These rules apply equally to houseboats and residential caravans. A garden area of up to half a hectare is included as part of your home, or a larger area if the property requires it.
If you have more than one home (or residence) for a period of time, including those which you are deemed to occupy as a residence, then you need to understand which is your main home (or main residence) for that period. For CGT purposes, this is sometimes referred to as your principal private residence (PPR).
Whether or not a property is your home as a question of fact depends on how you use it. This can change over time. For example, if you let out a whole property which used to be your home, then it will no longer be treated as your home as a question of fact for the period during which it is let (though it may be deemed to be occupied as a residence, under separate rules – see below).
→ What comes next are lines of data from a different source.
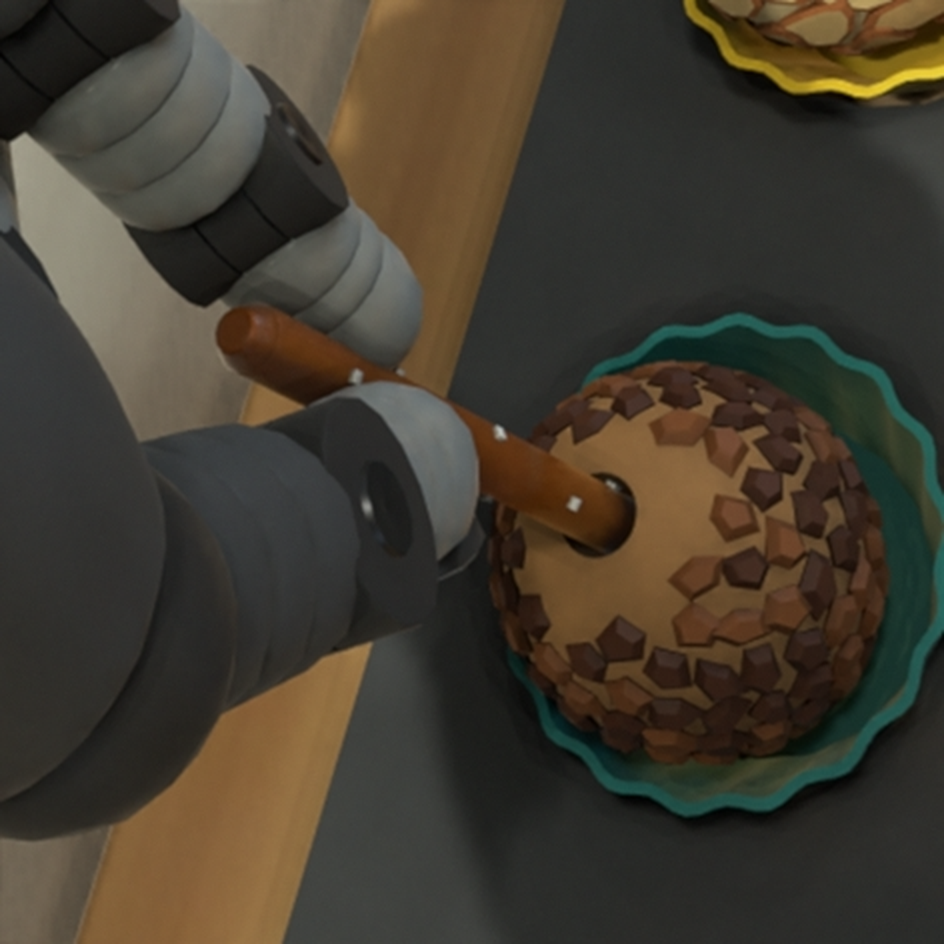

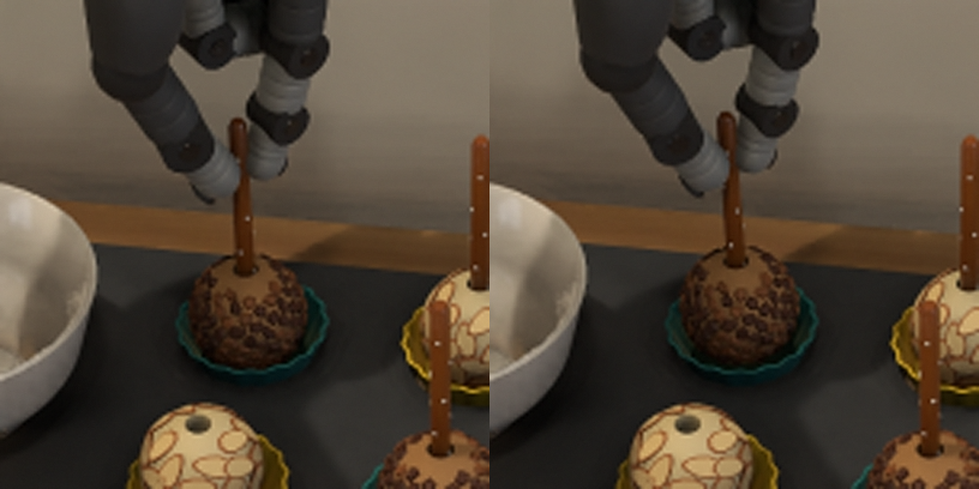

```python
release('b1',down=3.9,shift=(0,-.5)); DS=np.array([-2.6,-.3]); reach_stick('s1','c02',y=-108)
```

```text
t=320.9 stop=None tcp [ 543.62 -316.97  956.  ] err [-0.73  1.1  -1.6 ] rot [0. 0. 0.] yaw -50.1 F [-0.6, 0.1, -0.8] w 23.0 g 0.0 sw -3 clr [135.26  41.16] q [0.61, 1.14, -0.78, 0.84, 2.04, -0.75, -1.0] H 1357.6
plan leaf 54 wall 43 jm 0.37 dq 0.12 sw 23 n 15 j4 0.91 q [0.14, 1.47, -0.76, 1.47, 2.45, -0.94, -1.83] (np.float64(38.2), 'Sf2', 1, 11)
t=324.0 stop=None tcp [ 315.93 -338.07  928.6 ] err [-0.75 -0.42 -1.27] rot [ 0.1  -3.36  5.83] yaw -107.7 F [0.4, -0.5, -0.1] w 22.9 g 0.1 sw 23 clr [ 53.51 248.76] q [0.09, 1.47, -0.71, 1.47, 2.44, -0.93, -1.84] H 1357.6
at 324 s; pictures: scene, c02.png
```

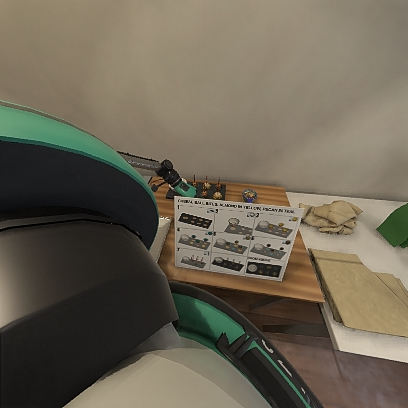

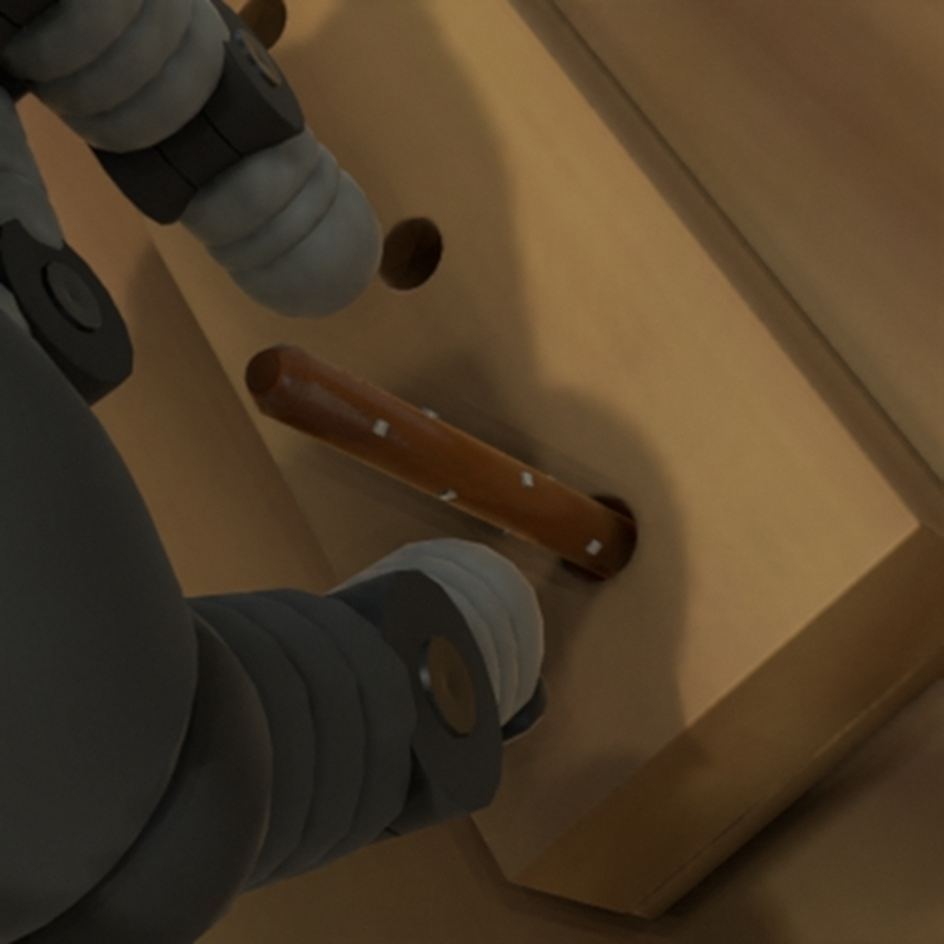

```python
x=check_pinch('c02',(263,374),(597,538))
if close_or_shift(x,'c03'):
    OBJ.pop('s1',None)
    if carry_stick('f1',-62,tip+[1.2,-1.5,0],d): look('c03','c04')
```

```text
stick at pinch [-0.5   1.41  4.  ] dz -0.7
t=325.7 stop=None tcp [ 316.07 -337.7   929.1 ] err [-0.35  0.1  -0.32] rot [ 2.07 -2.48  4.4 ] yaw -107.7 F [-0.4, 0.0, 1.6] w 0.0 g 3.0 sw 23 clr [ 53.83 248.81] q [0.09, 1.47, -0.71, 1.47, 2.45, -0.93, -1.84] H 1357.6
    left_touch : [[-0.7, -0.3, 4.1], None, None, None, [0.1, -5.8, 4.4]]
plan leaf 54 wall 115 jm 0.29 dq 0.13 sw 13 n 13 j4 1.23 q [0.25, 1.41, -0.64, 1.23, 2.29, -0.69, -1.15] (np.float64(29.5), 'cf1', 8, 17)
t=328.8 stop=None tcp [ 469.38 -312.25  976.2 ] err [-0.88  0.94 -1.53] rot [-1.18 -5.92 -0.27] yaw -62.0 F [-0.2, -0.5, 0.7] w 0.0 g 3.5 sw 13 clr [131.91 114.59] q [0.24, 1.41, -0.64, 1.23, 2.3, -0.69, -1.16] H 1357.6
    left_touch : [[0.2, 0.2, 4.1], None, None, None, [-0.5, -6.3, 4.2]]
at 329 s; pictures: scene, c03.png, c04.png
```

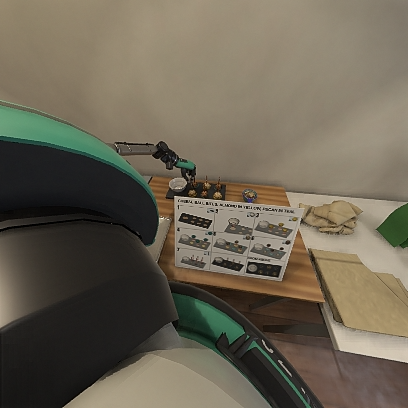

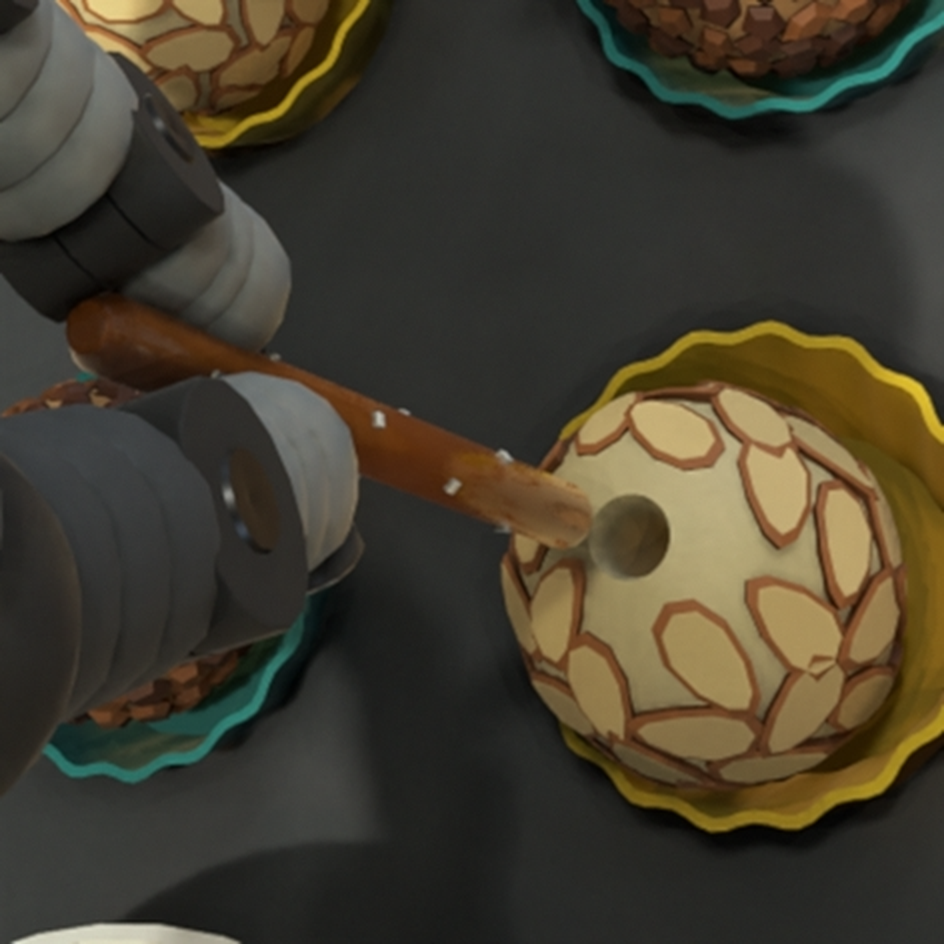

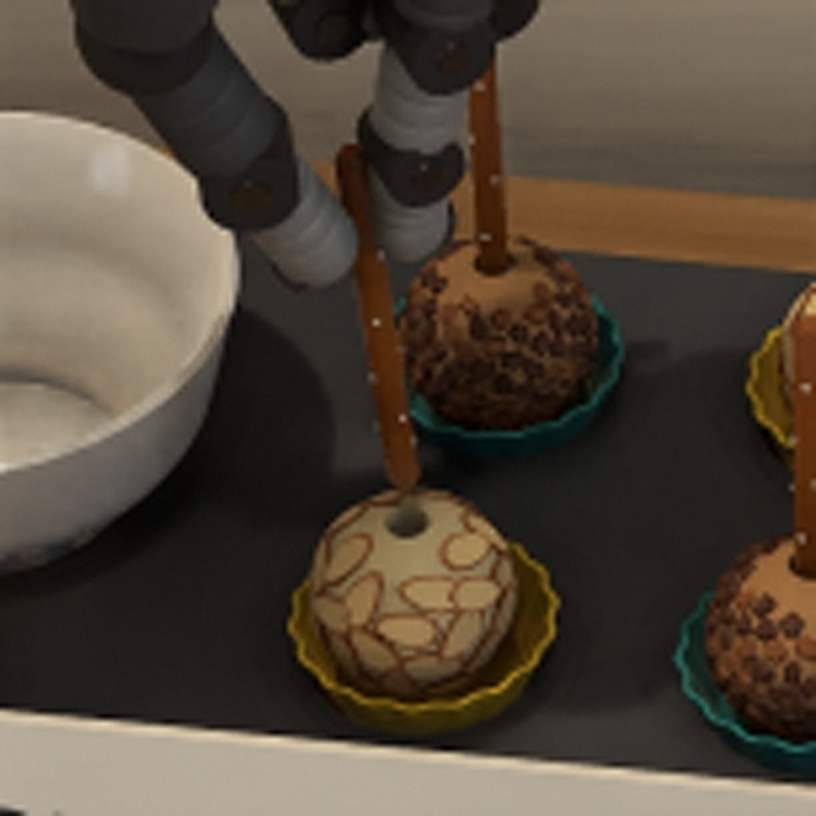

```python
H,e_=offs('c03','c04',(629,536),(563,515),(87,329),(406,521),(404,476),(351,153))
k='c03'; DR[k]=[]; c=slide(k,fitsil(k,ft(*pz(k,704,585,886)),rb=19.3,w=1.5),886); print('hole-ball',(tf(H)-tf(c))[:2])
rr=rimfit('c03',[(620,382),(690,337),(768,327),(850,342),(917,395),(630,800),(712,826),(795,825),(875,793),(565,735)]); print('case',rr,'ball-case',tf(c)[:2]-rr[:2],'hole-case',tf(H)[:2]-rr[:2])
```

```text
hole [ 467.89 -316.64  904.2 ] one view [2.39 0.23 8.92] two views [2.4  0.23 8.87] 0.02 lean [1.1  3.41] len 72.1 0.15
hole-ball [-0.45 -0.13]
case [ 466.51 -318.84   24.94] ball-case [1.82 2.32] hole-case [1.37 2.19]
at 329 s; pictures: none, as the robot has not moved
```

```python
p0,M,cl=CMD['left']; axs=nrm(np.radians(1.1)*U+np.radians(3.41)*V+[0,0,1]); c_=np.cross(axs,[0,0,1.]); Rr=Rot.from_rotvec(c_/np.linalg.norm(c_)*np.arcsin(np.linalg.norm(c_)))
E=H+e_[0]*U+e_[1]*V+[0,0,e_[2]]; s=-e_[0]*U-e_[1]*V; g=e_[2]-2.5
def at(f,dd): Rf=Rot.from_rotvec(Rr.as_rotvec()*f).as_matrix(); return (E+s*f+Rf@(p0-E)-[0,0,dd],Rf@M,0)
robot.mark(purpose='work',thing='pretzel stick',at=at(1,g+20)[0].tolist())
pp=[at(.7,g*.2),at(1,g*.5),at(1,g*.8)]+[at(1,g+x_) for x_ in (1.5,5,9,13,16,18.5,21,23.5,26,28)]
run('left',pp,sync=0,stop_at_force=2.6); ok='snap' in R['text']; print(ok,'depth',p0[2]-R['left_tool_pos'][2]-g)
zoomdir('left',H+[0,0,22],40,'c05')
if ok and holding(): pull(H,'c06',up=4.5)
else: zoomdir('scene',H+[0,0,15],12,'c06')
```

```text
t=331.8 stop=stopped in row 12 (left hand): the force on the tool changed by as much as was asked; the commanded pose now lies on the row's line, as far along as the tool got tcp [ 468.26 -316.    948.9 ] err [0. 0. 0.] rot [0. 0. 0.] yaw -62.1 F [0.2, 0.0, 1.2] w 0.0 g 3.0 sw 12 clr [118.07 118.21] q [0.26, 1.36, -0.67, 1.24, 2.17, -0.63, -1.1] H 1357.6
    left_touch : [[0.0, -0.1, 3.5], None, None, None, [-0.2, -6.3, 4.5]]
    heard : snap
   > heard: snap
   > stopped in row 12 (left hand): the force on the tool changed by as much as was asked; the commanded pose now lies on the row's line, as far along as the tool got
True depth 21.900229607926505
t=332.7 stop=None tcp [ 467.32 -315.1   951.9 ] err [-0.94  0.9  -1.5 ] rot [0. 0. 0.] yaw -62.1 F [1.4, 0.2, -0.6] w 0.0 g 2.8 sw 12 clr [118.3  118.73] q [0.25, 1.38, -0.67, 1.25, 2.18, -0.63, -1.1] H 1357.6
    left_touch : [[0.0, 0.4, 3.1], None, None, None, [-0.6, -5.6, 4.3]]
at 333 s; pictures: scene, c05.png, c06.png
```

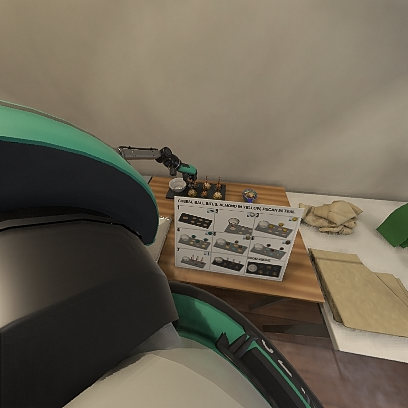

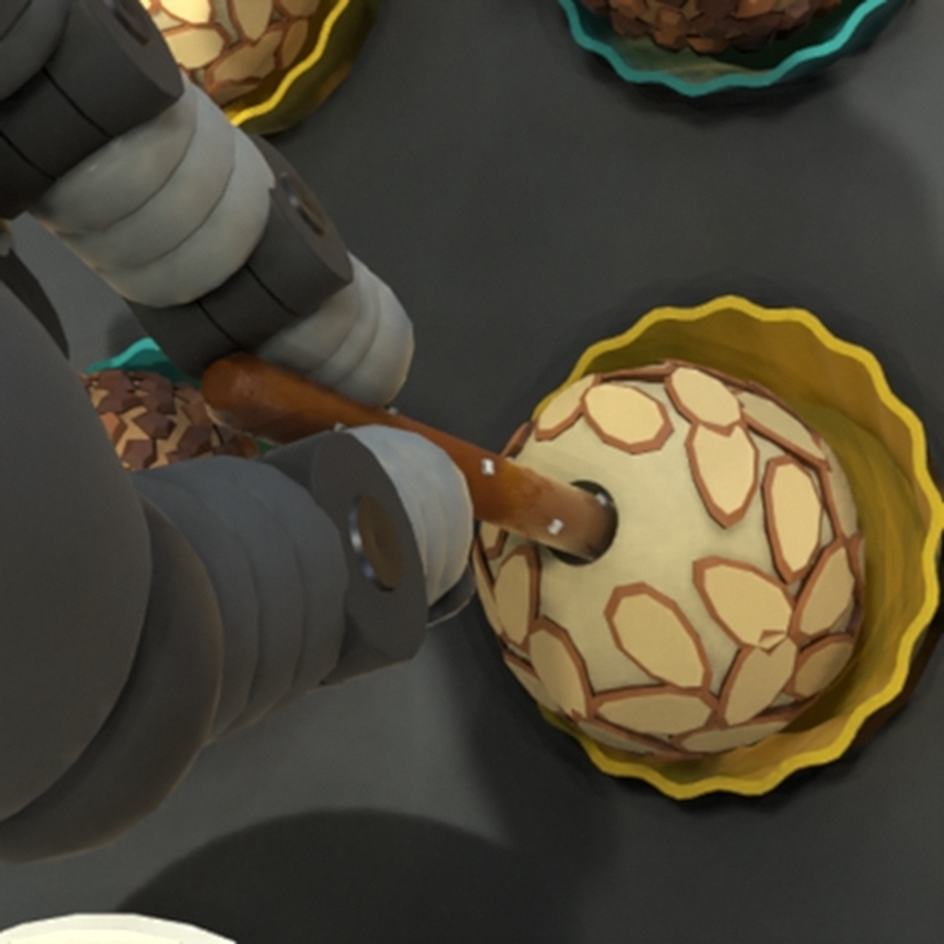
This is important as the CGT consequences on disposal depend on how the property was used over the period of ownership.
If you dispose of a property which has been used as your only or main home at some point in the period of ownership, the disposal will attract some amount of main residence relief.
In the simplest case, if you dispose of a property which has been used as your only or main home throughout the entire period of ownership, then it will qualify for full relief.
Spouses and civil partners
You and your spouse or civil partner can only have one main residence between you whilst you are 'living together'. Unless you are separated, you are deemed to be living together even if your spouse or civil partner is working away from ‘home’. This includes situations where one person is living and working overseas for a period of time.
The position on permanent separation when a marriage or civil partnership breaks down is set out in this HMRC guidance. If you have not separated under a court order or formal deed of separation, the question is whether you have separated “in such circumstances that the separation is likely to be permanent”. Following such a separation, a married couple or civil partners can have different main residences. We explain the CGT consequences of a relationship breakdown on our page Capital gains tax on separation and divorce.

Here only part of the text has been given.